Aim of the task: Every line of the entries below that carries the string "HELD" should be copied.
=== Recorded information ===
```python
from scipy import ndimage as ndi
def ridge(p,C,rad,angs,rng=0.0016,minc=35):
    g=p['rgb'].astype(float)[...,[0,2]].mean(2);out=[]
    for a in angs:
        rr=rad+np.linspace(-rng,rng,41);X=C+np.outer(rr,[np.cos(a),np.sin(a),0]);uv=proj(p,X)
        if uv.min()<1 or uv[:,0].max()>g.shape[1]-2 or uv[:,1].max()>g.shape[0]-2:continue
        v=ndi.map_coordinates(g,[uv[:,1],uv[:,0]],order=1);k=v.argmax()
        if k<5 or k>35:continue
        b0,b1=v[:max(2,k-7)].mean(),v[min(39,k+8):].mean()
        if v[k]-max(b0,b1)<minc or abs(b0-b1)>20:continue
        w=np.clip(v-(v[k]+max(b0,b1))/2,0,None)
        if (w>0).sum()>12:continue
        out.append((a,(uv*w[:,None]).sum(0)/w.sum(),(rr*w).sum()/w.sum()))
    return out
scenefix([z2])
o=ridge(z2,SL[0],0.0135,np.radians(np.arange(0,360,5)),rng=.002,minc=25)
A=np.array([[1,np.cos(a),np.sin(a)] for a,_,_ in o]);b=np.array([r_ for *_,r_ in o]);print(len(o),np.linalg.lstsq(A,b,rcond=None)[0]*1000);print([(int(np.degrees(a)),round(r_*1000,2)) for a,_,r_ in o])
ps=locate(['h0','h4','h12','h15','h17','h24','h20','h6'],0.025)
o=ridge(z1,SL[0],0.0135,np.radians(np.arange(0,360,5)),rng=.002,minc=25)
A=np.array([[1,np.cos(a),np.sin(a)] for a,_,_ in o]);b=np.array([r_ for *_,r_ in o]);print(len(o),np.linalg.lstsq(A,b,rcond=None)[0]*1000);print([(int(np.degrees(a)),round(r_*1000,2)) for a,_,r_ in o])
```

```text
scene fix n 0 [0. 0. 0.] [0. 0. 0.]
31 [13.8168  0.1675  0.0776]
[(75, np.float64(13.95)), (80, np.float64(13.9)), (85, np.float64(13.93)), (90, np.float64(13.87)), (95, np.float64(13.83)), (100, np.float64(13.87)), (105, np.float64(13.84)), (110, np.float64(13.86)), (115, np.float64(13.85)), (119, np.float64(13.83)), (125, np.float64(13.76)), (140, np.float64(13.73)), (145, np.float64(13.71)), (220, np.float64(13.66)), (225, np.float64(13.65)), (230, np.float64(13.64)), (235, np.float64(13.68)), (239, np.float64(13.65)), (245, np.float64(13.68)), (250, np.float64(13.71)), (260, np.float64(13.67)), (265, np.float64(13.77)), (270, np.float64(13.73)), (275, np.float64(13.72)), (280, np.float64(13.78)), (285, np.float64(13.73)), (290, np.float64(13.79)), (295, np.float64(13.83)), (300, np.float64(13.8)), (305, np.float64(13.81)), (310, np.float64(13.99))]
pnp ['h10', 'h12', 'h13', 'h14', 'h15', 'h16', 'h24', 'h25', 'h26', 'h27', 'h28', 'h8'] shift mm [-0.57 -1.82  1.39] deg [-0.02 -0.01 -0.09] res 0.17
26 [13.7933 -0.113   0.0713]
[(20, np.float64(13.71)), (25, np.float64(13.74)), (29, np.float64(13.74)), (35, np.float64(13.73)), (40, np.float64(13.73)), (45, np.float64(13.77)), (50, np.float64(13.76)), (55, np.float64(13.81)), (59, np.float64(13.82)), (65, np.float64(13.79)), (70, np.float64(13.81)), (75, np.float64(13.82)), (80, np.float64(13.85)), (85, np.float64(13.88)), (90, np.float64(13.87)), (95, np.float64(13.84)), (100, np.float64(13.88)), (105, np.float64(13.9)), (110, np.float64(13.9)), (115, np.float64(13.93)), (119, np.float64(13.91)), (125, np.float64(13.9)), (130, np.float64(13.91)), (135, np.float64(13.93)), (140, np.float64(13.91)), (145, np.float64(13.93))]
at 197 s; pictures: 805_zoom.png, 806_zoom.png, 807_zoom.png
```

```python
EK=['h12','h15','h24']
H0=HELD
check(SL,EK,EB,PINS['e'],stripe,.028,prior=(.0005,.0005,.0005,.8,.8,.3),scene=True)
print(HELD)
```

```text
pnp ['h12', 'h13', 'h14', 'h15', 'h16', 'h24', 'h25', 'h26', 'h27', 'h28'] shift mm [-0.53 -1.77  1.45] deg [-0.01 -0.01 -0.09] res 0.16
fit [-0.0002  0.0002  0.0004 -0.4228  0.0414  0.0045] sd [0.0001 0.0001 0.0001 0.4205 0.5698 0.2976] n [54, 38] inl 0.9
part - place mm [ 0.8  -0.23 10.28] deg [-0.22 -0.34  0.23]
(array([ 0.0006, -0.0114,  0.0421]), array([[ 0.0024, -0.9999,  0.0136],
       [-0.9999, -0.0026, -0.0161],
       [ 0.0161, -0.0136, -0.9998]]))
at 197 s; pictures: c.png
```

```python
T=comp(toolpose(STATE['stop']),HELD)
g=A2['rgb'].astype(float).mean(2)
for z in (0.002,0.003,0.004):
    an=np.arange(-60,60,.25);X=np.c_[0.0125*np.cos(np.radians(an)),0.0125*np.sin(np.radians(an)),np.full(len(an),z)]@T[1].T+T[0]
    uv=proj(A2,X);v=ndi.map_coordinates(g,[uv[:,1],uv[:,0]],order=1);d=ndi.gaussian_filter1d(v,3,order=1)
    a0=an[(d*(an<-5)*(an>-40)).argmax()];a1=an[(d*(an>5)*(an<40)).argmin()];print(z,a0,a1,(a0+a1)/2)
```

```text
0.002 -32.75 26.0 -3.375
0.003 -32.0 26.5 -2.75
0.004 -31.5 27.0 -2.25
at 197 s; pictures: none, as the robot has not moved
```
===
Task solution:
H0=HELD
print(HELD)
T=comp(toolpose(STATE['stop']),HELD)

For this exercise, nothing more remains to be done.